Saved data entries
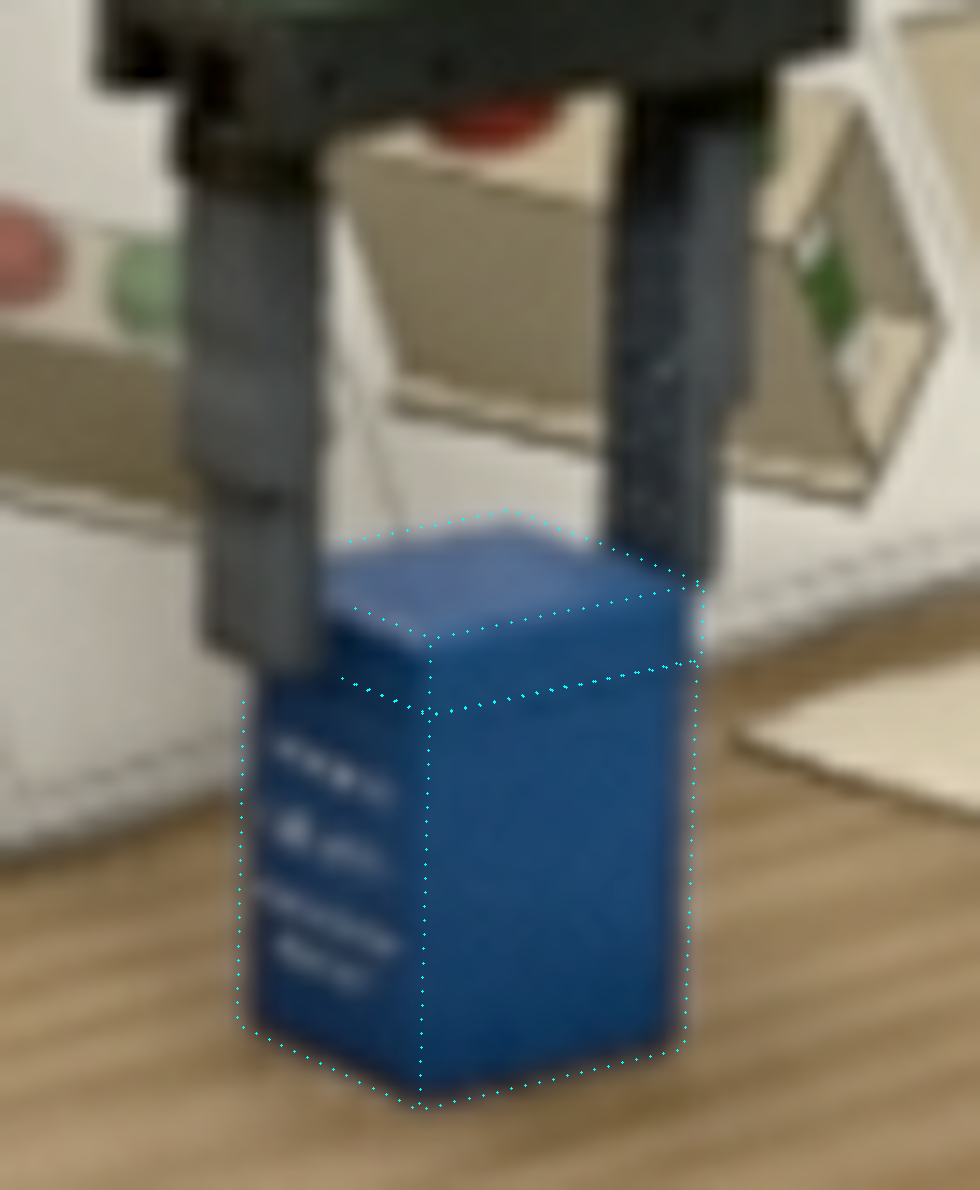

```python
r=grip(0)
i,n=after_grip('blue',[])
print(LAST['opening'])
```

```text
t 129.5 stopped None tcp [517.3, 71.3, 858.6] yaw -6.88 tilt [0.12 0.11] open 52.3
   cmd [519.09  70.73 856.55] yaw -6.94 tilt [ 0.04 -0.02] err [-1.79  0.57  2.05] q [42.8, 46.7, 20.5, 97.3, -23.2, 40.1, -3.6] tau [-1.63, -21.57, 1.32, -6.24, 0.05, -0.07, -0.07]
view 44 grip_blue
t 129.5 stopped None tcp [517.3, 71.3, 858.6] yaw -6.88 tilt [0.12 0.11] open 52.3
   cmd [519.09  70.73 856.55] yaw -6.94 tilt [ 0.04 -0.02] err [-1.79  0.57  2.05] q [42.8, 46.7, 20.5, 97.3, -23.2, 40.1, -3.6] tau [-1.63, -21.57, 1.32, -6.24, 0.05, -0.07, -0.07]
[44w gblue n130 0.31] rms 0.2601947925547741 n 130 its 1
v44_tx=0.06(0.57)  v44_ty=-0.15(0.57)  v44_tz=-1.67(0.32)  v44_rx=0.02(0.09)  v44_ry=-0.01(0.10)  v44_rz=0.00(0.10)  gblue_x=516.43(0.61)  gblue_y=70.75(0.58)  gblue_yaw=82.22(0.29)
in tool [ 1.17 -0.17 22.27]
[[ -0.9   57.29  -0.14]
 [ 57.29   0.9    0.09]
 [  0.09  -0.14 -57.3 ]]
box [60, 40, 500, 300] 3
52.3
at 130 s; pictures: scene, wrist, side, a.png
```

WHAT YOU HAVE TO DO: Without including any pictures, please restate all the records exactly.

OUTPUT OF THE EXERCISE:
```python
r=grip(0)
i,n=after_grip('blue',[])
print(LAST['opening'])
```

```text
t 129.5 stopped None tcp [517.3, 71.3, 858.6] yaw -6.88 tilt [0.12 0.11] open 52.3
   cmd [519.09  70.73 856.55] yaw -6.94 tilt [ 0.04 -0.02] err [-1.79  0.57  2.05] q [42.8, 46.7, 20.5, 97.3, -23.2, 40.1, -3.6] tau [-1.63, -21.57, 1.32, -6.24, 0.05, -0.07, -0.07]
view 44 grip_blue
t 129.5 stopped None tcp [517.3, 71.3, 858.6] yaw -6.88 tilt [0.12 0.11] open 52.3
   cmd [519.09  70.73 856.55] yaw -6.94 tilt [ 0.04 -0.02] err [-1.79  0.57  2.05] q [42.8, 46.7, 20.5, 97.3, -23.2, 40.1, -3.6] tau [-1.63, -21.57, 1.32, -6.24, 0.05, -0.07, -0.07]
[44w gblue n130 0.31] rms 0.2601947925547741 n 130 its 1
v44_tx=0.06(0.57)  v44_ty=-0.15(0.57)  v44_tz=-1.67(0.32)  v44_rx=0.02(0.09)  v44_ry=-0.01(0.10)  v44_rz=0.00(0.10)  gblue_x=516.43(0.61)  gblue_y=70.75(0.58)  gblue_yaw=82.22(0.29)
in tool [ 1.17 -0.17 22.27]
[[ -0.9   57.29  -0.14]
 [ 57.29   0.9    0.09]
 [  0.09  -0.14 -57.3 ]]
box [60, 40, 500, 300] 3
52.3
at 130 s; pictures: scene, wrist, side, a.png
```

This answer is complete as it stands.